CRT contends that systems and institutions are racist, not individuals. (Although a MAGA rally might test that theory.) Structural racism is about power. It's more than people disliking each other because of their skin color. Conservatives will often ludicrously claim that racism didn't really exist prior to Barack Obama dividing the nation. Everyone got along swimmingly when Black folks knew their place. The power structure benefitted white people and demanded victims of racism remain silent.
The Klan was a violent white terrorist organization that once wielded significant political power. They controlled police departments and acted with impunity, often skating on obvious criminal acts, including murder. Despite what Republicans claim, Black Lives Matter and antifa have nowhere near that level of political influence. They are not an “invisible empire," as the Klan was described in the 1960s.

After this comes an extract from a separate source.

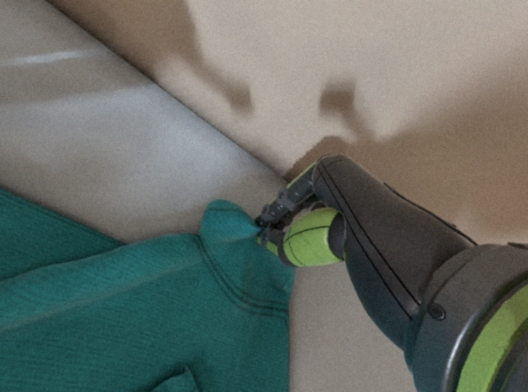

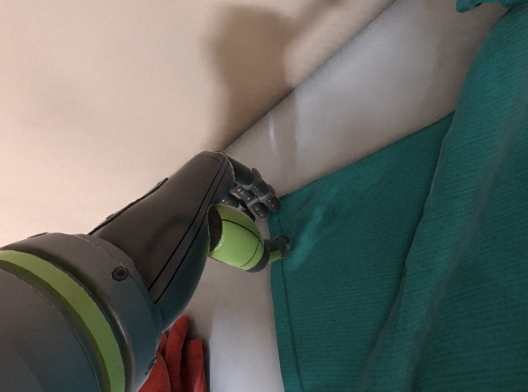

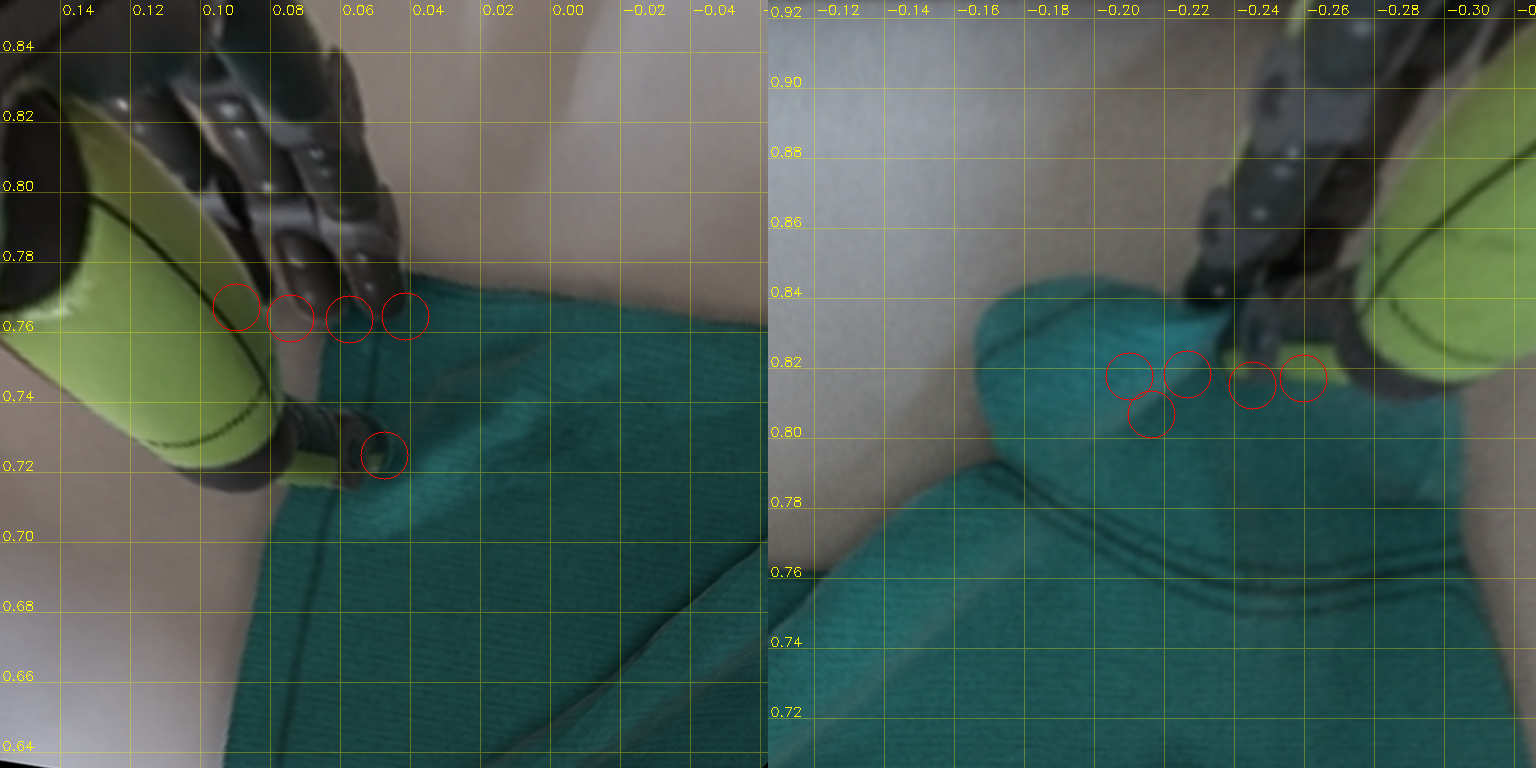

The January 6 insurrectionists contained a disproportionate number of former military and police officers. That is the more significant, looming threat to national security. The QAnon-friendly GOP is turning Americans against each other with baseless conspiracy theories about the 2020 election and COVID-19 vaccines.
As Essence Political Editor Malaika Jabali explained, critical race theory "is a form of legal scholarship that responded to a pervasive ideology that the law/legal decisions were colorblind." Ignoring racial disparities in the criminal justice system is what's actually racist. If you believe Black people just plain commit crimes at a greater level than white people, then you're the one who's soaking in white supremacy.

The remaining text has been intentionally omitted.